What is an angry teenager to do?  Express it.  Live in it.  Feel the shame and grow up with it.  That's how my life was prior to my diagnosis.  I took my rage out on my mother.  She thought I was just an angry teenager facing what normal teens faced.  I had lost my father at an early age and I wasn’t adjusting well at school.  I went through many years this way.  There were so many things in my life that did not make sense.  Confusion... sadness... pain... frustration… thinking I was sick.  Thoughts of suicide followed by thoughts of euphoria.  What was happening in my mind?

I embraced a Christian faith in my early 20's and married a man who would become a minister of that faith.  One day I said I was thinking about going to counseling to find out what was making me feel so crazy.  This was met with, "How will that make us look?" referring to our strength and faith in God. 

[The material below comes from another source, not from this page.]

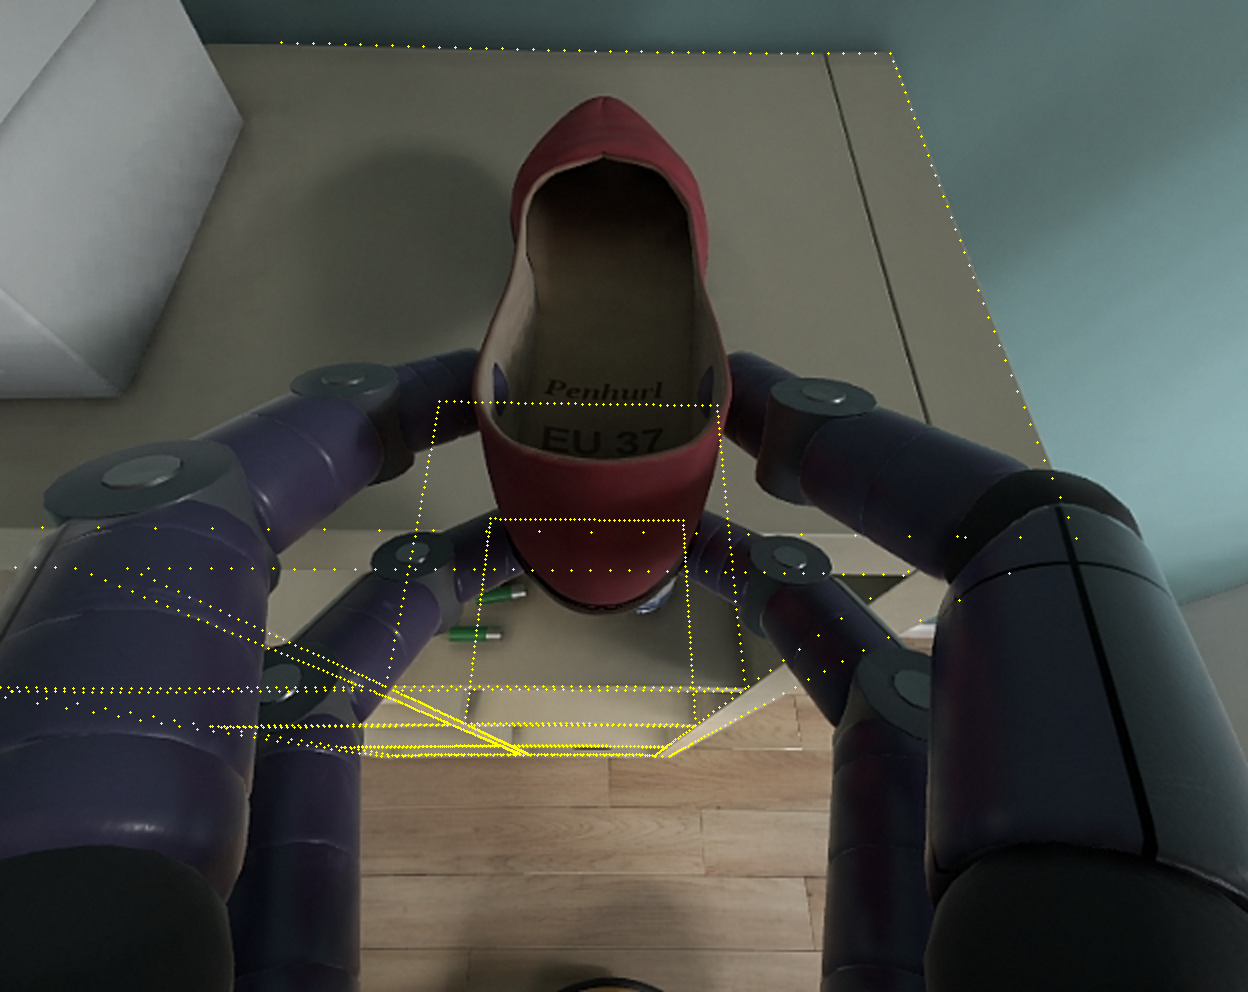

Despite that, I sought the help.  I knew that it was only a matter of time before I followed through with the plans of suicide that were on my mind. I couldn't live with myself anymore.  Laughing one minute.  Crying the next.  Unfaithful acts in my marriage due to untreated manic hypersexuality.  I know that I would have gotten divorced if I hadn’t gotten help.  Finally, I was put on medications.  It took awhile to get them stabilized.  I know that the same God I had come to believe in helped that process to happen. 

My husband died a year or so after my initial diagnosis and things went to hell quickly.  I learned the extremes of this illness.  I quit my medications and began to go through the grieving process with only the help of some friends.  I was delusional, hallucinating and very dangerous to myself.  This led to my first hospitalization.  I had been without sleep for several days and I finally had to crash.  I didn't show up at work.  A co-worker came knocking at my door, saw me, consulted my doctor and took me to the hospital. 

It took some time, but I leveled out again and was sent back out on my own.  I wasn’t cured - in fact, there were more hospitalizations after that.  I sometimes think I am OK and that I can go off my medications.  Sometimes I just want to feel the extreme euphoria of mania again.  I want to feel invincible.  I want to create what I can't when I am level.  But in reality, all that happens when I stop taking them is havoc, and it is hell to pay when I crash.  I know that full well now.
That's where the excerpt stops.